Initiative au terrain
Les domaines d’expérimentation sont indicatifs : enseignement des disciplines, interdisciplinarité, organisation pédagogique de la classe, de l’école ou de l’établissement, coopération avec les partenaires du système éducatif, échanges ou le jumelage. Ils sont volontairement larges, allant des pratiques de classe à des dispositifs plus ambitieux en termes d’organisation et d’ouverture, dans le cadre du projet d’école ou d’établissement.
Cette disposition vise à encourager le dynamisme des acteurs de terrain en les incitant à mettre en place localement les réponses les plus adaptées pour favoriser la réussite de leurs élèves.
L’académie de Paris a construit un dispositif, sous l’autorité du recteur, piloté par la mission académique « innovations et expérimentations » (MAIE).
Expérimenter, c’est innover et évaluer sa pratique
L’innovation pédagogique est le fait des enseignants ; elle est une initiative introduisant un élément nouveau dans un contexte donné ; repérée et communiquée par l’inspection ou le chef d’établissement, elle peut être soutenue, accompagnée et valorisée par la mission.
L’expérimentation s’inscrit elle aussi dans une dynamique de changement. De plus, elle se dote d’un protocole de suivi et d’évaluation et reconnaît la nécessité d’une contractualisation et d’une communication écrite de ses résultats.
Ces aspects,
nouveaux pour certaines équipes (protocole, évaluation, écrit),
peuvent faire l’objet d’un
accompagnement
et d’un
conseil apporté aux personnels.
L'expérimentation
concerne donc un champ plus restreint que celui des innovations
que toute université peut entreprendre pourvu qu'elle en trouve
les moyens. L'expérimentation concerne les seules innovations
qui nécessitent des changements législatifs ou réglementaires
(arrêtés et décrets).
Extrait de la conférence
des présidents d'université, nov. 2005 sur
le mot "expérimenter", aller voir ailleurs....
Pour les enseignants et équipes de direction
Pour les acteurs en école et en établissement, s’inscrire dans le cadre de l’expérimentation académique, c’est pouvoir :
- S’appuyer sur une légitimité institutionnelle qui renforce la visibilité et l’efficacité de l’action
- Profiter de l’appui de plusieurs services et missions académiques auprès des personnels comme du projet, selon les objectifs et l’ampleur des actions
- Avoir l’opportunité de participer à des séminaires et regroupements académiques ou nationaux
- Disposer de temps d’analyse de sa pratique professionnelle
- Participer à un réseau d’échanges en éducation et en formation
- Produire des ressources didactiques et pédagogiques pouvant être réinvesties dans d’autres contextes, d’autres milieux.
Participer au suivi et à l’évaluation de l’action
L’évaluation, processus en lui-même, doit veiller à articuler implication des acteurs et distance nécessaire. On peut proposer plusieurs étapes :
- Après validation du dossier d’expérimentation, l’école ou l’établissement est contractualisé sur l’action. Un protocole de suivi et d’évaluation est proposé et ajusté en partenariat.
- Un accompagnement adapté peut être prévu en matière d’aide à l’analyse de l’action, des pratiques et d’outillage méthodologique en évaluation.

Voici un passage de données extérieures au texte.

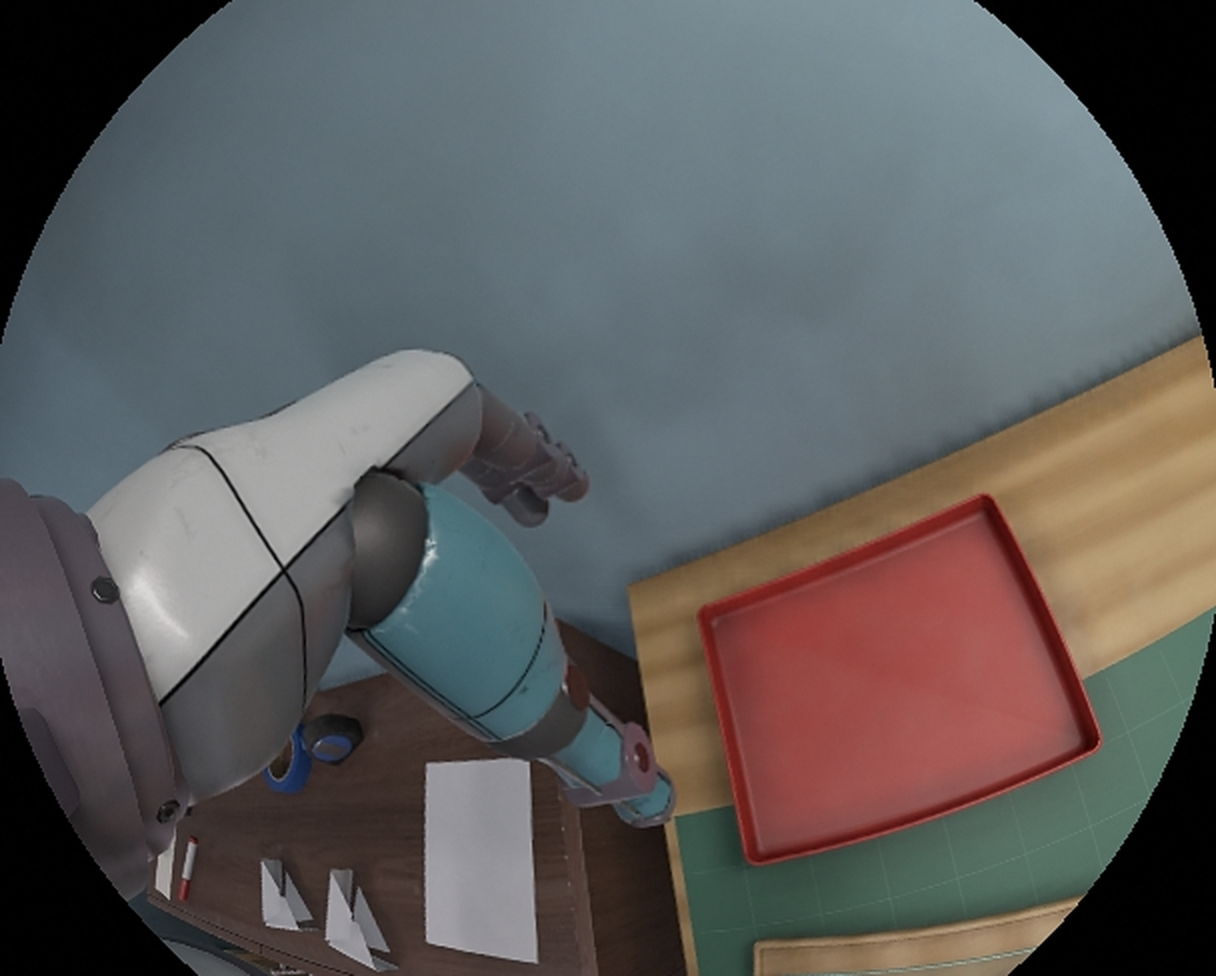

- Un ou plusieurs regroupements académiques sur des thèmes ou besoins similaires peuvent être prévus selon les cas.
-
Un bilan intermédiaire, puis un bilan écrit final sera produit.

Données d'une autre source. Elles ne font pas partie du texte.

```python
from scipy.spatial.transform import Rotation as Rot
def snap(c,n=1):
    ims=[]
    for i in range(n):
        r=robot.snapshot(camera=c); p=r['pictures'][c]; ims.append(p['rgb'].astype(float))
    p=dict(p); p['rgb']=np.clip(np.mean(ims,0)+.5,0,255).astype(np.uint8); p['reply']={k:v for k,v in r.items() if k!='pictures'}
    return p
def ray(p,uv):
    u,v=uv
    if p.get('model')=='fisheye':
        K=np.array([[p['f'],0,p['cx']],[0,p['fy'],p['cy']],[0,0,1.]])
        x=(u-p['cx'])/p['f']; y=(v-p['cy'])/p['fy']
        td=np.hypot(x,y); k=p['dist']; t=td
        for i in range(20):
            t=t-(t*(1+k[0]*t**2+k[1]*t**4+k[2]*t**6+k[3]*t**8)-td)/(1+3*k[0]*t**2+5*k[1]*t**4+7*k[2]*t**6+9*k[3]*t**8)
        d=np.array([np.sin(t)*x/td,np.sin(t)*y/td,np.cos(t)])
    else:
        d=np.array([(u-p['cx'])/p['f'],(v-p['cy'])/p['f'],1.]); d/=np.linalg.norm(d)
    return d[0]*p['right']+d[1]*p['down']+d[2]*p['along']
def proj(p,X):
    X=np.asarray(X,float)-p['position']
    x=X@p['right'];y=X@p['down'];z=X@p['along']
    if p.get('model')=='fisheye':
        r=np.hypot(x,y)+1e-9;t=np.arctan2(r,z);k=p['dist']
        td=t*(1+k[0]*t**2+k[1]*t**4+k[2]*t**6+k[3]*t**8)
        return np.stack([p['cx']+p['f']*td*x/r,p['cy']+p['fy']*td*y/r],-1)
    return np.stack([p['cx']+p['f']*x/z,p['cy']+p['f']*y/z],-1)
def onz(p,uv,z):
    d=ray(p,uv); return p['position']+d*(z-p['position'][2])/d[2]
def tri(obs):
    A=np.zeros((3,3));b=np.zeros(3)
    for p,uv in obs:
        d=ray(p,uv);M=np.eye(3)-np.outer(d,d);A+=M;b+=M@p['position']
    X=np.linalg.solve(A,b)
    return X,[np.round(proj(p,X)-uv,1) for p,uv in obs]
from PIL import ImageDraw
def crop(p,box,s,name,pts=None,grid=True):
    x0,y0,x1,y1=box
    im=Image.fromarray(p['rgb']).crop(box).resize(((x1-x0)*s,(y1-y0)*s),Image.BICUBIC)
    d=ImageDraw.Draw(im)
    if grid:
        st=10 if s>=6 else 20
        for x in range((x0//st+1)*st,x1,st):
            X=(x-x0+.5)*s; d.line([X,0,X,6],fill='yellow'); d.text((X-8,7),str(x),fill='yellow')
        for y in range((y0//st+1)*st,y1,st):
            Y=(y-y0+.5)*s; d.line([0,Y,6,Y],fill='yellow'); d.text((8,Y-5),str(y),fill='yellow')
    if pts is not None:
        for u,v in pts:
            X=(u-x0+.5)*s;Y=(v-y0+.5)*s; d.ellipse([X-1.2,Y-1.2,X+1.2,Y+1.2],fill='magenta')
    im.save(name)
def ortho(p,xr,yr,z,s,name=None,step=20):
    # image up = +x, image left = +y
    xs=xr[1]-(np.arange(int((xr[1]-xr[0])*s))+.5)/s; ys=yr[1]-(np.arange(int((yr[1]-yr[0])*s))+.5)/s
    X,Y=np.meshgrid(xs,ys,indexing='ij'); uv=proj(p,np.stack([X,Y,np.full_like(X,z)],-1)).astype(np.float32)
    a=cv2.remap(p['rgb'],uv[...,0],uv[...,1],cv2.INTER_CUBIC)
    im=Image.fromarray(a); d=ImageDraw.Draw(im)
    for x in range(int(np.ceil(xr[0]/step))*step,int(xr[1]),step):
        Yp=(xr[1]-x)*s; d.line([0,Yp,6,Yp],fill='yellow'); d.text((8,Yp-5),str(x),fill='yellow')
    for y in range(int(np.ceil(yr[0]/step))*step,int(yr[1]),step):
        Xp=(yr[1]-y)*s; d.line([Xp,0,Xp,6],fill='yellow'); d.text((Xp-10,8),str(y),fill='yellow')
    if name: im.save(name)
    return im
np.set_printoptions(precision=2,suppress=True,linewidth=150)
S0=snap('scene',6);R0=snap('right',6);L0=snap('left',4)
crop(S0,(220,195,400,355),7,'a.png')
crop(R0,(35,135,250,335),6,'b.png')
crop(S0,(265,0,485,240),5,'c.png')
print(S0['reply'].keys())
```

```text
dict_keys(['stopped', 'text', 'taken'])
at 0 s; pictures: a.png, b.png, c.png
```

Des écrits aux destinataires multiples
L’évaluation de l’expérimentation comporte plusieurs finalités différentes mais complémentaires en fonction des acteurs concernés pour :
- l’équipe pédagogique et sa direction : l’évaluation a pour principale fonction d’analyser pour réguler et améliorer les dispositifs.

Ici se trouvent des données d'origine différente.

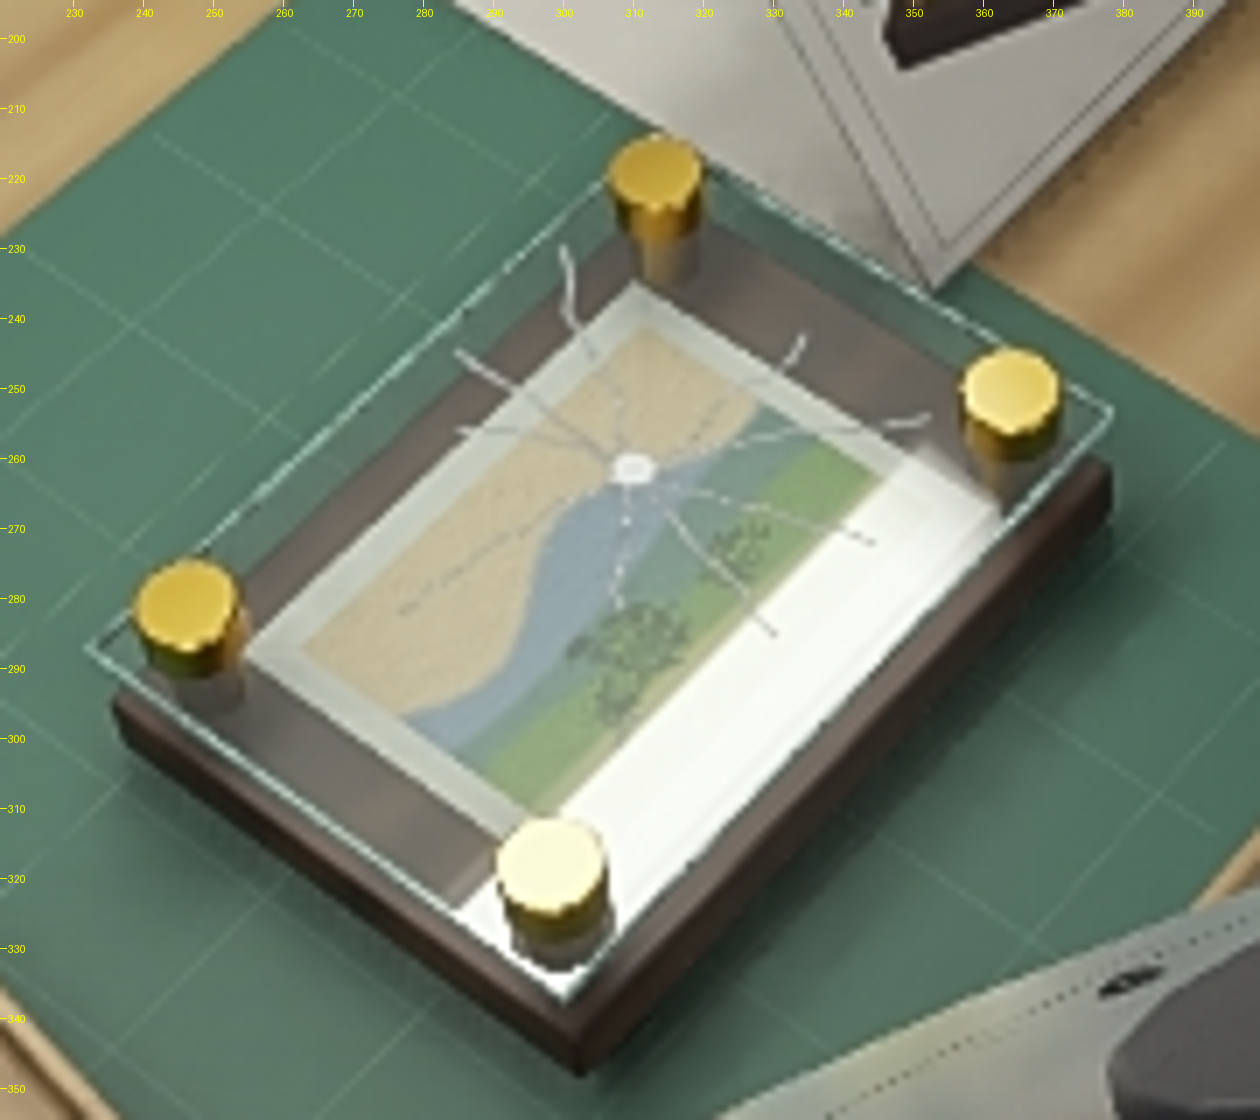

- les instances académiques : l’évaluation représente une aide à la prise de décision et au pilotage du système éducatif.
- le niveau national, le Haut Conseil de l’Éducation : le rapport annuel des académies lui permettra de proposer « des avis sur toute question générale relative à la pédagogie, aux programmes, aux modes d’évaluation des connaissances des élèves, à l’organisation et aux résultats du système éducatif, à la politique de formation des enseignants ».